Le Centre régional d’assistance technique du Moyen-Orient
Le Centre d’assistance technique du Moyen-Orient (METAC) a été créé à Beyrouth (Liban), en 2004, pour desservir dix pays/territoires du Moyen-Orient (Afghanistan, Cisjordanie et bande de Gaza, Égypte, Irak, Jordanie, Liban, Libye, Soudan, Syrie et Yémen). La mission du METAC consiste principalement à contribuer au renforcement de la capacité des pays de la région d’assurer une gestion macroéconomique et financière efficace, ainsi qu’à soutenir l’intégration de la région à l’économie mondiale. Le METAC s’emploie tout particulièrement à aider les pays de la région qui sortent d’un conflit à atteindre la stabilité économique et à se doter des institutions de base nécessaires à la conduite de la politique économique. Le METAC a été conçu dans le but de renforcer la coordination des activités des divers partenaires pour le développement et de favoriser la mise en œuvre efficace de programmes économiques au Moyen-Orient. Son cycle actuel de programmes est financé par des contributions de la Banque européenne d’investissement, de la Commission européenne, de la France, du FMI, du Koweït, d’Oman, du pays hôte, le Liban, et des pays bénéficiaires.

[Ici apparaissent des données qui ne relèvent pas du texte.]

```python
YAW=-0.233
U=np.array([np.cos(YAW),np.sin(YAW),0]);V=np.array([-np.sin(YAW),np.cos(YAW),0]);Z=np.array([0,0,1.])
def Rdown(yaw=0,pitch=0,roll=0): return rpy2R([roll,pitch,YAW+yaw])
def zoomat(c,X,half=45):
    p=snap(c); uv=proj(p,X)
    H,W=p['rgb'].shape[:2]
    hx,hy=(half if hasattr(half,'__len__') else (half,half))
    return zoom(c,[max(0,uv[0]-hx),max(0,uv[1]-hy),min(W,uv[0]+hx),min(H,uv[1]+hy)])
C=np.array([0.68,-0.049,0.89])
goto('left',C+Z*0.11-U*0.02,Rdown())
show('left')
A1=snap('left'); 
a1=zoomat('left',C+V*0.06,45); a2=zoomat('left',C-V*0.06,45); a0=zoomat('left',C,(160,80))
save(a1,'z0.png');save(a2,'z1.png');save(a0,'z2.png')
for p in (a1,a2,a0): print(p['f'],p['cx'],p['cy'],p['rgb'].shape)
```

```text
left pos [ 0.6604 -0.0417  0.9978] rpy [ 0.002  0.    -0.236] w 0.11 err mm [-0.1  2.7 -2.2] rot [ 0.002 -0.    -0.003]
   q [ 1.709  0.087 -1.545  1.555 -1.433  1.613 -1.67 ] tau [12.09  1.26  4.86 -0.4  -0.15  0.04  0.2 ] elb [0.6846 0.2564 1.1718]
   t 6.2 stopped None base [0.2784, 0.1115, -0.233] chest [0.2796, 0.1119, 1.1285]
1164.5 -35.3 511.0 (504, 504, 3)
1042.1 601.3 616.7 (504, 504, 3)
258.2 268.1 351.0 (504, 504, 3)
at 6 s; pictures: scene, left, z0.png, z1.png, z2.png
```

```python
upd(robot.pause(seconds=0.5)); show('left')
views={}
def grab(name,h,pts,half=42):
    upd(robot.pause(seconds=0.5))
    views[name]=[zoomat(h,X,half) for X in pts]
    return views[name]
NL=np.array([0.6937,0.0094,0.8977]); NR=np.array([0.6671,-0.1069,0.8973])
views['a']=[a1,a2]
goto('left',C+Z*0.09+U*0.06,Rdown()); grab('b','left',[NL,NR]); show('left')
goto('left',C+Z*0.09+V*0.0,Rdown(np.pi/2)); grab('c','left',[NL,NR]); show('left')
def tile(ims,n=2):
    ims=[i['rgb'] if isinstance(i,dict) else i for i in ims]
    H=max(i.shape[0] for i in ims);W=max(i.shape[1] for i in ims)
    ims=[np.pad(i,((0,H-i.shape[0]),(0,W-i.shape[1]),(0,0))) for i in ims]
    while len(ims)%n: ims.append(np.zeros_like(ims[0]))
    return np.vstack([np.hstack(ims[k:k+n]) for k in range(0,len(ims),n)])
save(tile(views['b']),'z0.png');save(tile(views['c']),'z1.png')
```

Le Centre régional d’assistance technique de l’Amérique centrale, Panama et la République dominicaine
Le Centre régional d’assistance technique de l’Amérique centrale, Panama et la République Dominicaine (CAPTAC-DR) a ouvert ses portes en mai 2009 au Guatemala, pour desservir le Costa Rica, le Guatemala, le Honduras, le Nicaragua, Panama, la République dominicaine, et le Salvador. Le centre fournit une assistance technique axée sur la supervision du secteur financier, l’administration des impôts et des douanes, les cadres de dépense à moyen terme et la gestion des finances publiques, les marchés monétaires et les statistiques macroéconomiques. Ses objectifs sont d’améliorer les institutions et de renforcer l’intégration régionale. Le centre est financé par l’Allemagne, la Banque d’Amérique centrale pour l’intégration économique, la Banque interaméricaine de développement, le Canada, la Commission Européenne, l’Espagne, le FMI, le Mexique, le pays hôte, le Guatemala, et les pays bénéficiaires.